Skeletal muscle autophagy and mitophagy in endurance-trained runners before and after a high-fat meal

Michael D. Tarpey, Kevin P. Davy, Ryan P. McMillan, Suzanne M. Bowser, Tanya M. Halliday, Nabil E. Boutagy, Brenda M. Davy, Madlyn I. Frisard, Matthew W. Hulver

Metabolic inflexibility has been implicated in the pathogenesis of obesity and the development of insulin resistance. Tarpey et al. observed elevated markers of mitophagy activity in skeletal muscle of endurance-trained runners (ET) compared with sedentary (SED) males, without a discernible difference in markers of autophagy.

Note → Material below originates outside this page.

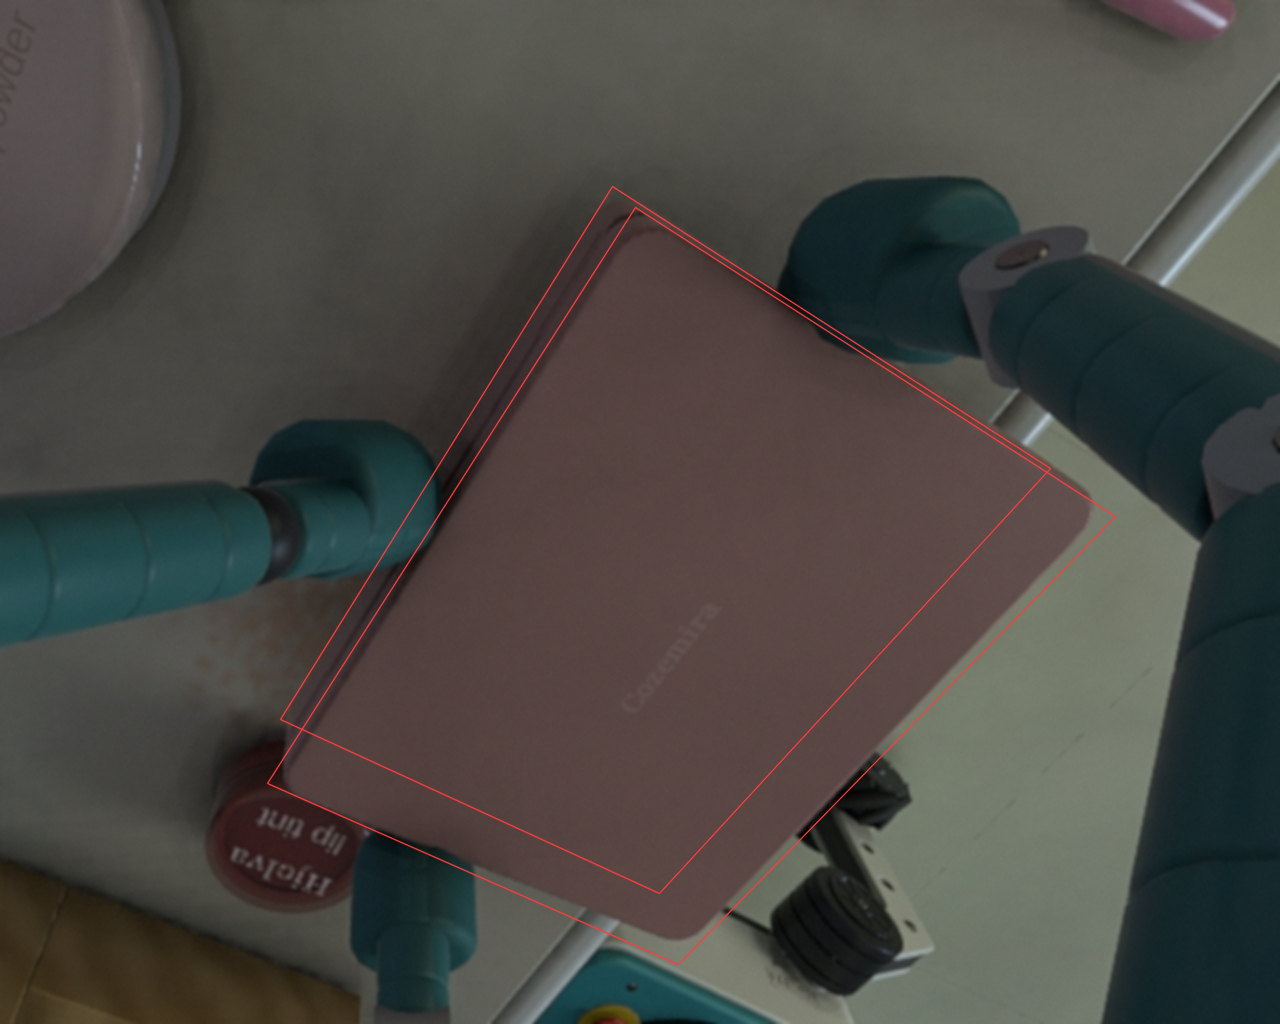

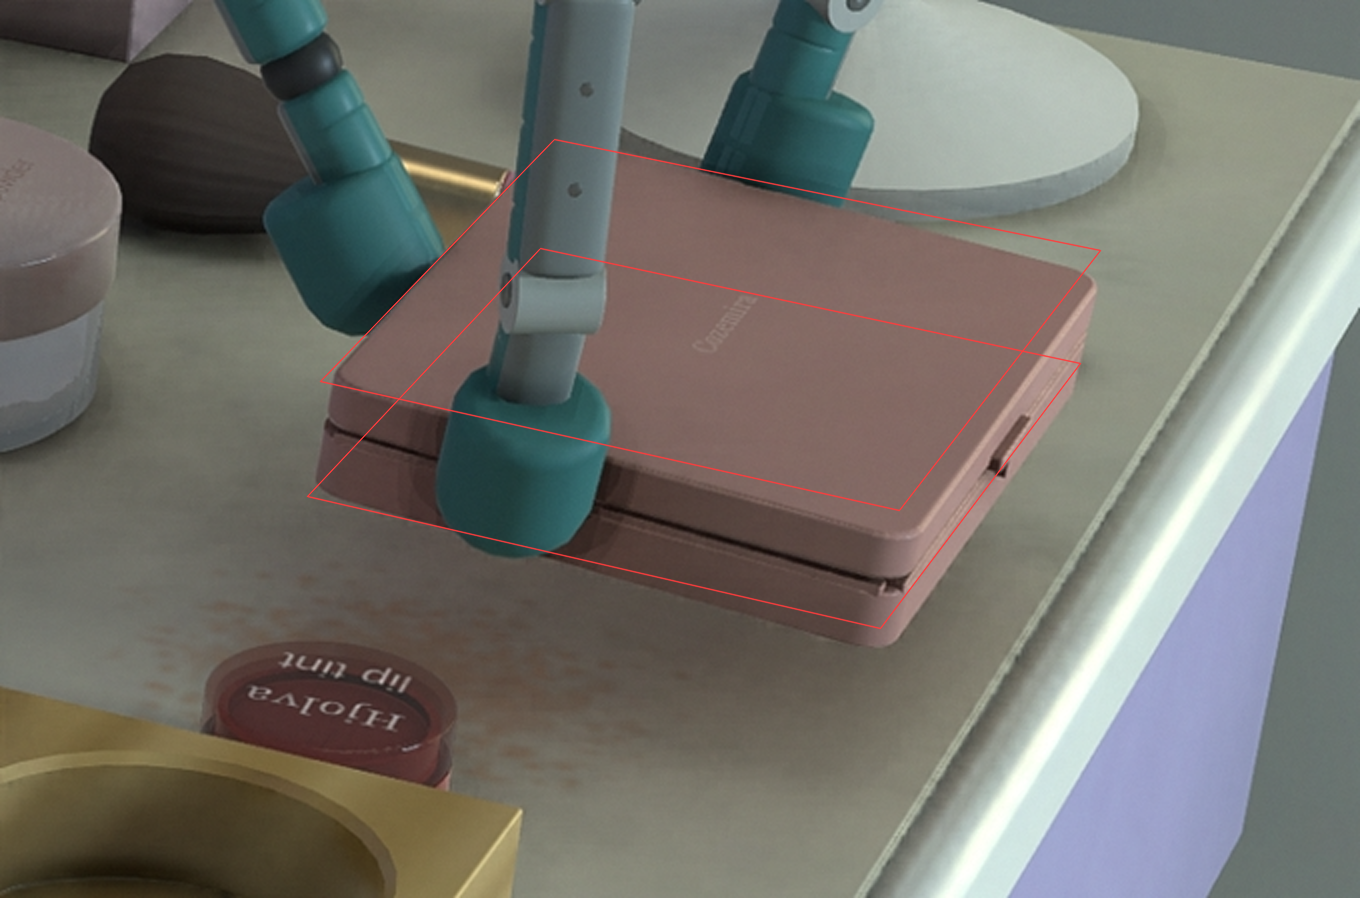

However, the greater content of mitophagy markers in skeletal muscle of ET individuals was not associated with a corresponding higher level of metabolic flexibility. Still, skeletal muscle metabolic flexibility increased following a high-fat meal in the ET but not SED individuals.

Objective: We tested the hypothesis that skeletal muscle of endurance-trained male runners would exhibit elevated autophagy and mitophagy markers, which would be associated with greater metabolic flexibility following a high-fat meal (HFM).

Methods: Muscle biopsies were collected to determine differences in autophagy and mitophagy protein markers and metabolic flexibility under fasting conditions and 4 h following a HFM between endurance-trained male runners (n = 10) and sedentary, non-obese controls (n = 9).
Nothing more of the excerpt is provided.